Wer selbst mal im Krankenhaus gelegen oder Angehörige dort besucht hat, muss feststellen, dass im deutschen Gesundheitssystem einiges im Argen liegt. Kliniken sind hierzulande chronisch unterfinanziert, die Beschäftigten arbeiten ständig am Limit, egal auf welcher Station, gleich ob in der Pflege, bei der Reinigung oder in der Verwaltung, egal bei welchem Träger. Eine Pflegekraft versorgt im Durchschnitt 13 Patient/innen, das ist die rote Laterne im europäischen Vergleich bei der Ausstattung mit Pflegepersonal. In den Niederlanden ist die Pflegekraft für 7 Patienten verantwortlich, in Norwegen für 5.

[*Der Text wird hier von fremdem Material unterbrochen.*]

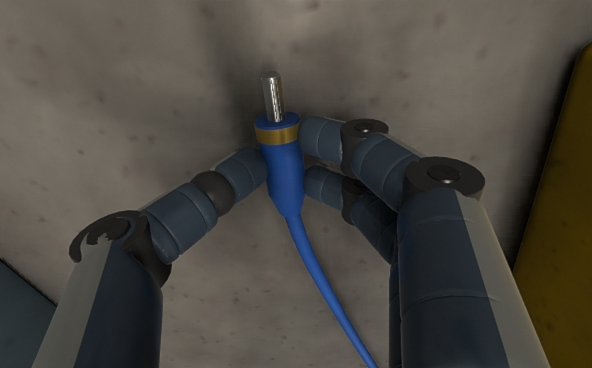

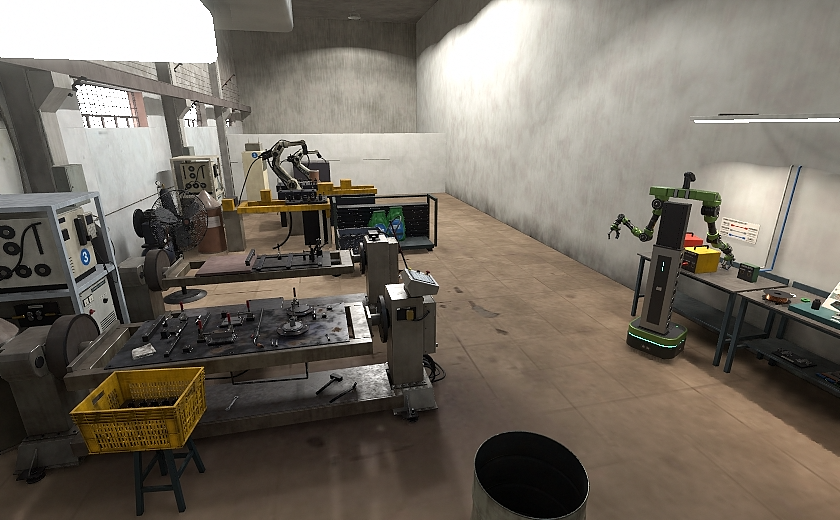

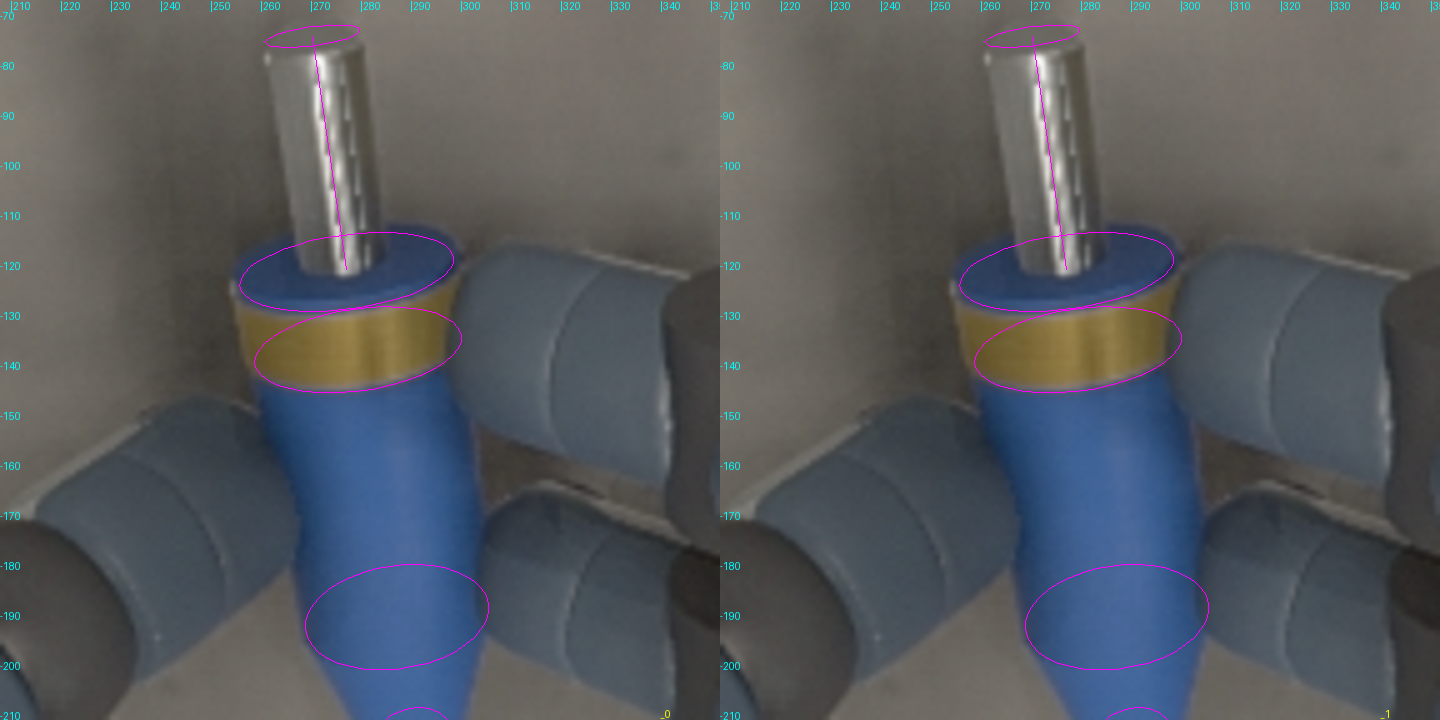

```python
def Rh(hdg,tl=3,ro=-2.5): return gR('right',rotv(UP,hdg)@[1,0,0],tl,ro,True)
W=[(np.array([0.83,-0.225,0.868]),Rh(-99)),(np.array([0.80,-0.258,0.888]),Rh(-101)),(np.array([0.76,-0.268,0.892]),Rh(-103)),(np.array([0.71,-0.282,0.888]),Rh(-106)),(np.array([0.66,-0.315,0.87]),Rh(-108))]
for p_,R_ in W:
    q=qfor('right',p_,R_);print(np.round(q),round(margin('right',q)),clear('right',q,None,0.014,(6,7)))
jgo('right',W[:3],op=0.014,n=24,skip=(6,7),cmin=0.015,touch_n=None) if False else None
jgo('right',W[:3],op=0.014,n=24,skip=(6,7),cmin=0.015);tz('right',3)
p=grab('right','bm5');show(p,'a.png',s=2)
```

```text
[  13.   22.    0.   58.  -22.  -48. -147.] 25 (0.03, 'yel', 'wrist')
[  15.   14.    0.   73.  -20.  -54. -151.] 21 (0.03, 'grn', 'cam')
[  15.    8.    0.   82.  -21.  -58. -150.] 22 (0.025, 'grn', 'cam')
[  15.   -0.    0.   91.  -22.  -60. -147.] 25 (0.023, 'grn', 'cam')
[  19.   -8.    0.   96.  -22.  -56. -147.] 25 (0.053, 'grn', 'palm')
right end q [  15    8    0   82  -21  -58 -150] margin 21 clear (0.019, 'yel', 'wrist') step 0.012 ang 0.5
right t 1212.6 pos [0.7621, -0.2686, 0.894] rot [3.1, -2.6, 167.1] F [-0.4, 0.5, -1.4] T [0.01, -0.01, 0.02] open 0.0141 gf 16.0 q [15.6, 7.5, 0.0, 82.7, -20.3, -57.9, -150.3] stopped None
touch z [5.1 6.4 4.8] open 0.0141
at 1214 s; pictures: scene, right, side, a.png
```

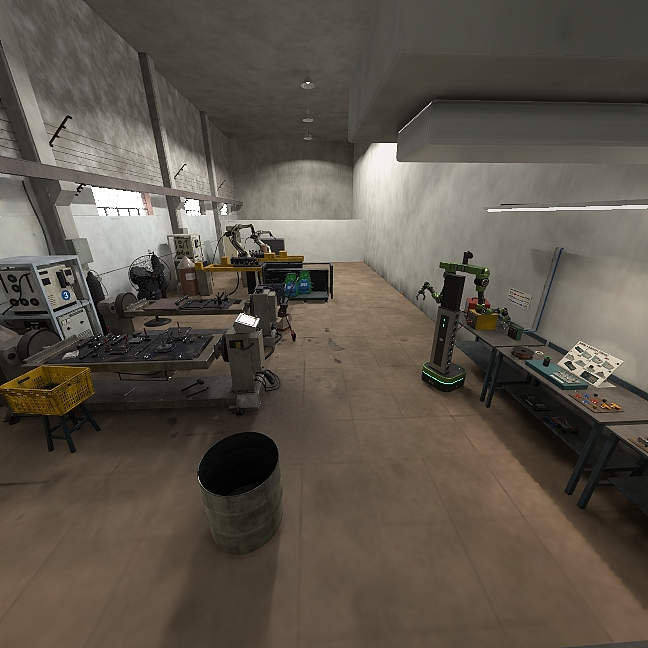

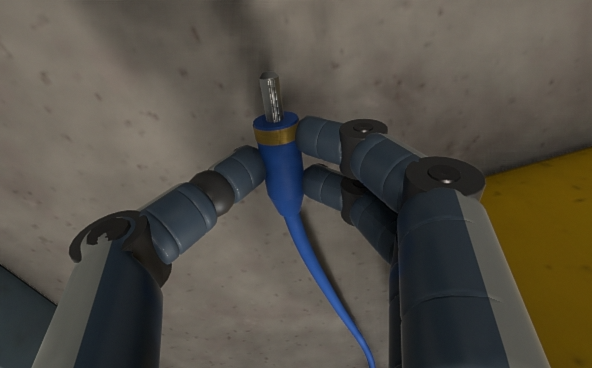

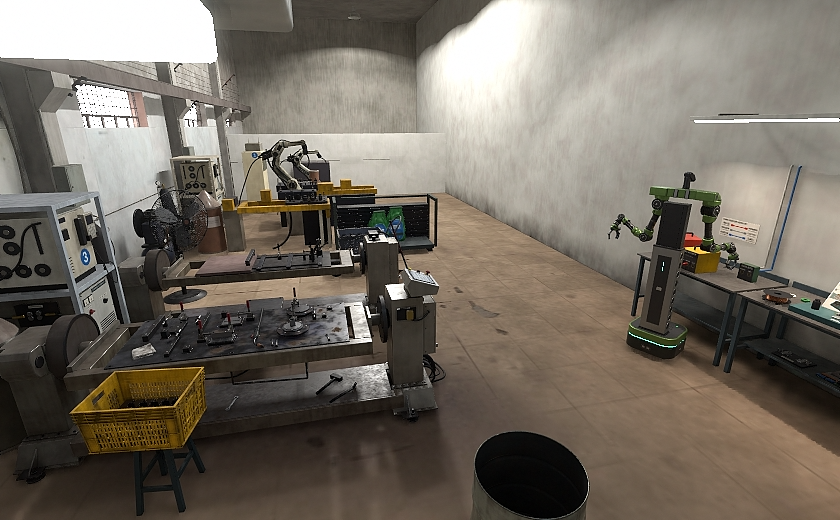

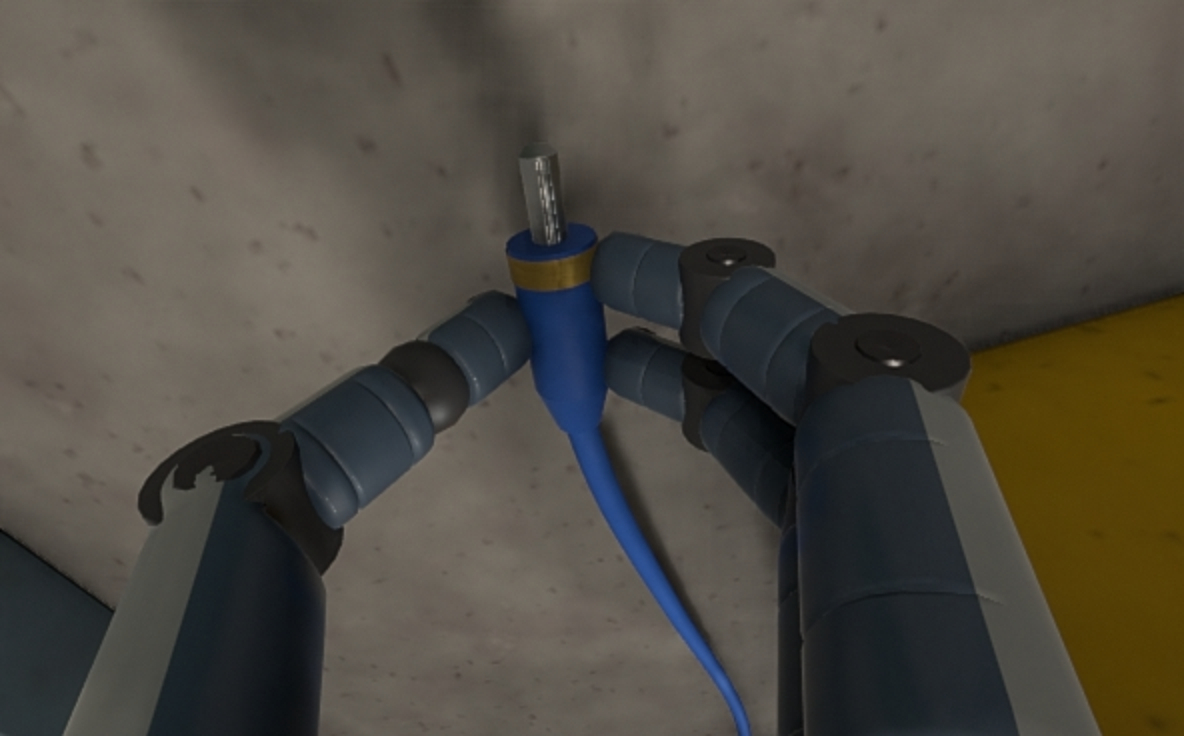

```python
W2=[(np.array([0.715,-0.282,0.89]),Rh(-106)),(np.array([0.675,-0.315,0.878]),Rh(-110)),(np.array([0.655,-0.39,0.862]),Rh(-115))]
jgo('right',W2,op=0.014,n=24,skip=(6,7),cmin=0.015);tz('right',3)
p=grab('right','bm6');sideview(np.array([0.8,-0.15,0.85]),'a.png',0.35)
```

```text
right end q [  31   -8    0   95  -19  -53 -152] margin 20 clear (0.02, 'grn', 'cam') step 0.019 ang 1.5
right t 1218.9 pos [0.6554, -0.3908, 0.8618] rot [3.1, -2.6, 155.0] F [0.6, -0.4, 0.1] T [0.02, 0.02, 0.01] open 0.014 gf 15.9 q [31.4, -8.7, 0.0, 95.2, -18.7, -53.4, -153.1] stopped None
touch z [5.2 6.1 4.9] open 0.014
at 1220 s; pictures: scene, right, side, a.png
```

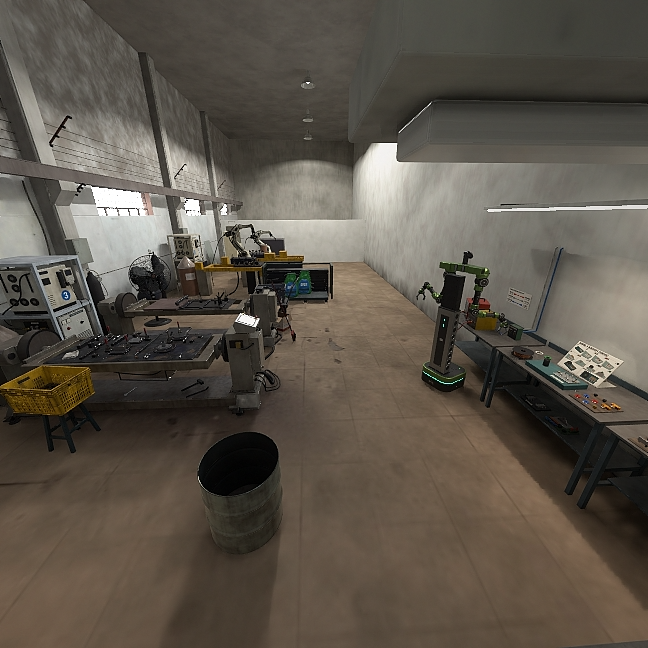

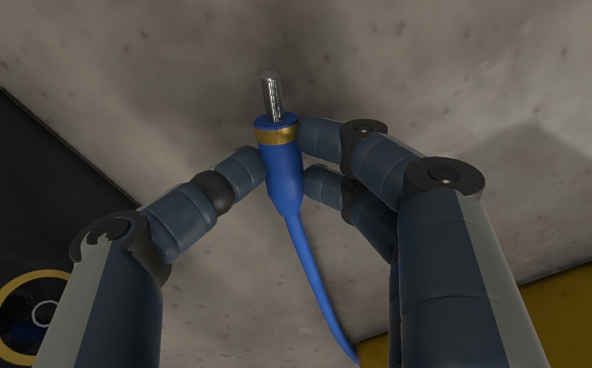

Nach ver.di-Berechnungen fehlen in den Krankenhäusern hierzulande 162.000 Vollzeitkräfte, 70.000 von ihnen in der Pflege. Für die Beschäftigten bedeutet das einen enormen Druck in der Arbeit mit Menschen, was sich auch in einem überdurchschnittlichen Krankenstand und einer hohen Zahl von Überstunden widerspiegelt. Daher erwartet ver.di von der kommenden Bundesregierung eine bundeseinheitliche, gesetzliche Personalbemessung mit entsprechender zweckgebundener Finanzierung für alle Bereiche der Pflege.

Alle Maßnahmen, die bislang auf den Weg gebracht wurden, reichen nicht aus. Über das Pflegestellen-Förderprogramm können in den nächsten Jahren nur bis zu 6.200 Stellen zusätzlich finanziert werden. Und über Personaluntergrenzen wird bislang nur in pflegeintensiven Bereichen verhandelt. Das können nur erste Schritte sein. ver.di fordert hingegen als Sofortprogramm, dass in keiner Schicht mehr alleine gearbeitet werden darf und dass Praxisanleiter/innen für die Ausbildung freigestellt werden. Allein dafür sind 20.000 zusätzliche Vollzeitstellen notwendig, die mit Pflegefachkräften zu besetzen sind.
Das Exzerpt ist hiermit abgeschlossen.